1925年に東京美術学校を卒業後、わが国最初の彫刻家となり帰国した彼は、母校の培材高普の教師となる。また「鮮展」に胸像「三年前」と「裸体習作」を出品し、入選している。
注目されたのは、この年、朝鮮プロレタリア芸術同盟に参加してからである。
27年には蒼興会という美術団体を作り、活動範囲を広げようと努力もした。
そしてついに28年には、共産党弾圧の時、検挙されて西大門刑務所に収監され、33年に出獄するまで獄中生活を五年間送った。

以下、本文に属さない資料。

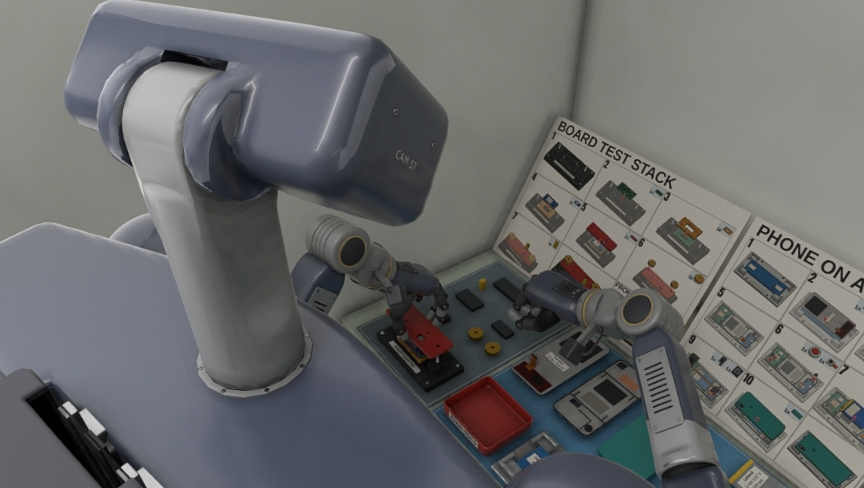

獄中では、許される自由を最大限に利用して、家族に木材を差し入れてもらい、仏像の制作に専念したという。
出獄後、周囲の世話で、培花女高の教師の許河伯と結婚する。その後、雑誌社、印刷工場などを経営するが失敗、再び彫刻創作に戻った。
36年から「仏像習作」、「裸婦」、「一九三七年」、「少年」などを次々に出品、深まっていく病気と闘いながら、「逆境を克服するところに初めて生命の躍動があった」と創作を続けていった。
制作は学校創立者などの肖像や、寺院の仏像彫刻にも力を注いだ。中でも、忠清北道の俗離山、法住寺の五重塔の横に立つ24メートルの大仏像は、彼の最後の遺作となった。